The basic idea of ​​CO2 pricing is that companies pay for their CO2 emissions, for which there are already different emissions trading systems. In order to avoid the costs arising from emissions pricing, companies will try to make their production processes more climate-friendly. Consequence: The selection of low-emission products is growing and becoming increasingly attractive for consumers because they can be offered more cheaply than their fossil alternatives due to the lower CO2 costs.

However, politicians are facing major challenges because there have always been reservations about CO2 pricing. In particular, it is feared – rightly so, depending on how it is designed – that consumers with low and middle incomes will ultimately be financially overburdened, which would be unfair and could jeopardize acceptance and thus political feasibility. Because it is also true that climate-damaging products are becoming more expensive as a result of CO2 pricing.

In Germany and the EU, there is currently a debate about the use of income from CO2 pricing. Large sections of science are in favor of extensive redistribution of income from CO2 pricing to the population. In line with this, the coalition agreement contains a possible redistribution mechanism under the keyword “climate money”. In this way, the financial burdens resulting from CO2 pricing could be mitigated in a targeted manner or even avoided for those on low and medium incomes.

If CO2 were priced without any redistribution, the following would apply: people with lower and middle incomes pay less for CO2 in absolute terms (because they consume less) than people with high incomes – but are financially more heavily burdened in relation to their income. Those who live in an unrenovated house with a large living area to be heated and who have to travel long distances by car are particularly at risk.

With a view to the acceptance of CO2 pricing, a credible and transparent redistribution is of paramount importance: people will only support the instrument if CO2 pricing is not perceived as an additional tax but as a clever steering mechanism. This is likely to apply in particular to people in lower and middle income groups who are already finding it difficult to bear further burdens.

Redistributing the income in the form of a per capita flat rate would be an obvious option. Due to their low CO2 footprint, lower and some middle income groups would be relieved on average, only the higher income groups would be in a slightly worse net financial position than before – albeit to a reasonable extent. The SVRV survey also underlines that households in the upper income bracket have significantly more options and financial leeway to reduce their CO2 footprint through targeted investments, for example in an emission-neutral heating system, and thus avoid increasing CO2 pricing more quickly.

In various scenarios, the SVRV therefore shows how the net relief for these consumers could be achieved not only on average, but also in almost all individual cases, by redistribution, particularly to lower income groups. One could, for example, subject the refund of income tax in order to relieve lower income groups more. In addition, if you then actively reduce your own CO2 emissions, you can increase your own net reduction in a targeted manner. For this reason, opportunities should be created at an early stage to avoid the costs of CO2 pricing by changing individual behavior and consumption, for example by expanding public transport.
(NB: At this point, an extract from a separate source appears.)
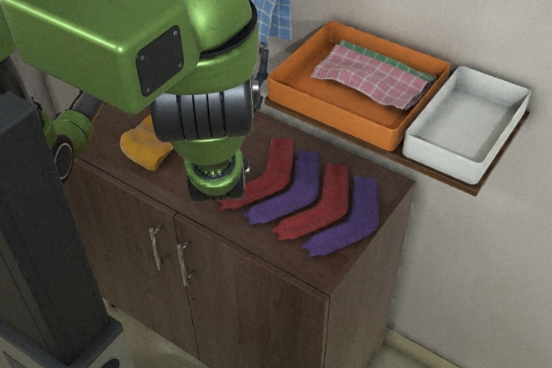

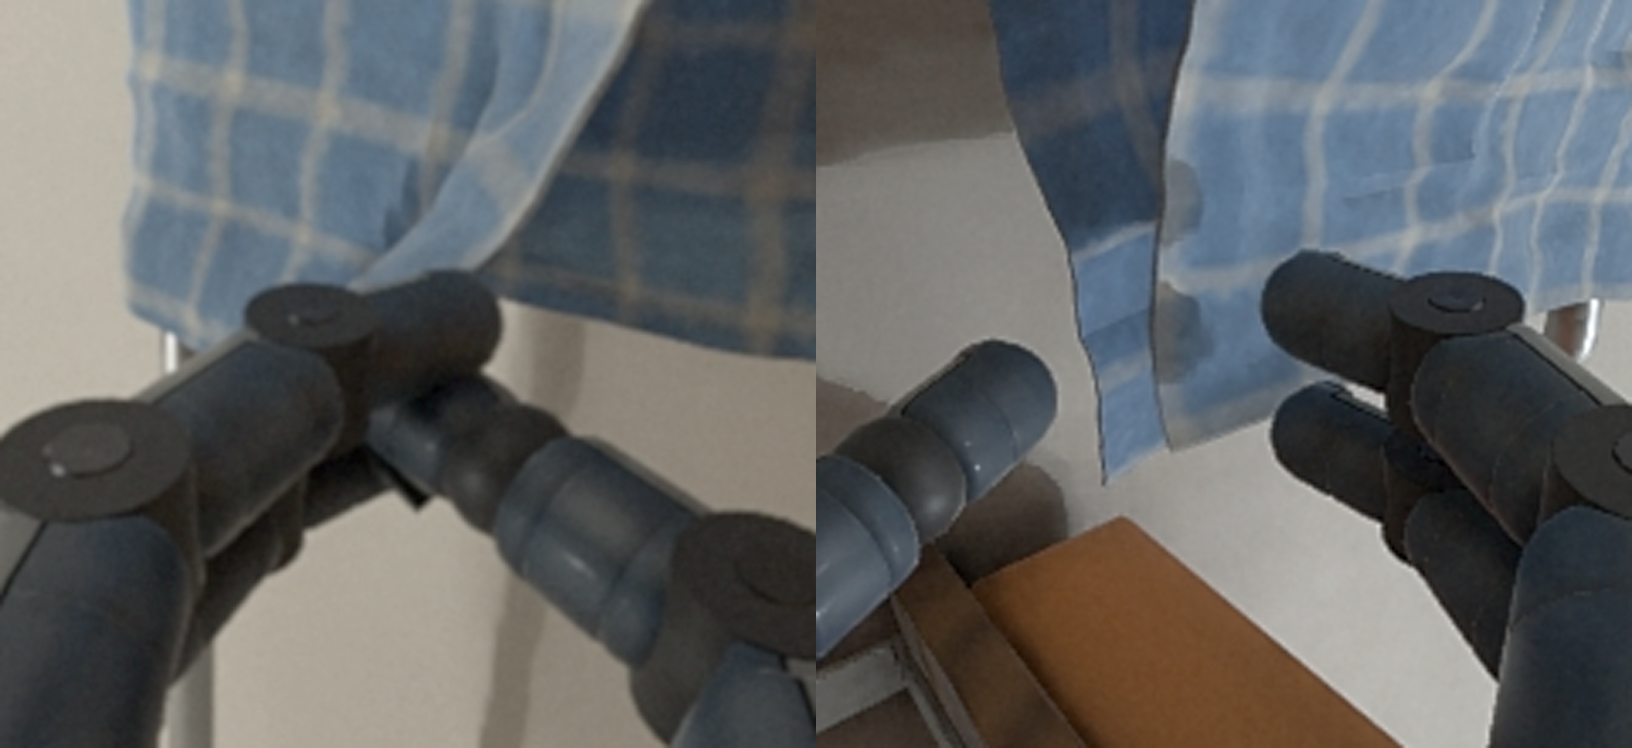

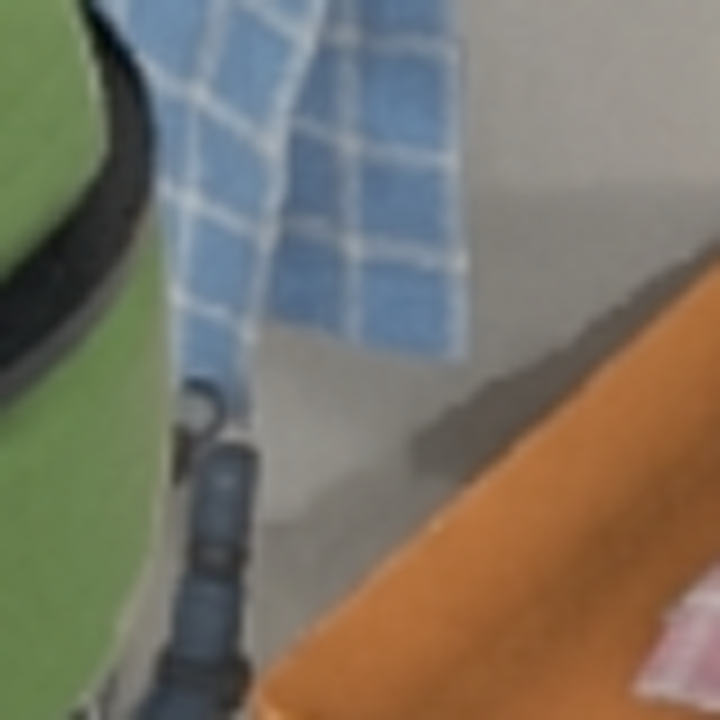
Another current online survey of German consumers carried out for the SVRV shows that even after the attack on Ukraine and despite the current price increases for fossil fuels, around half of those surveyed are still open to CO2 pricing. In order to ensure effective climate protection in Germany and Europe, politicians should now do everything possible to anchor CO2 pricing in connection with a credible, transparent and sustainable redistribution mechanism and to communicate it proactively. There are good arguments that lower incomes should be given more consideration in redistribution. The important thing is that it must be credible, especially for this group, that the redistribution actually reaches them.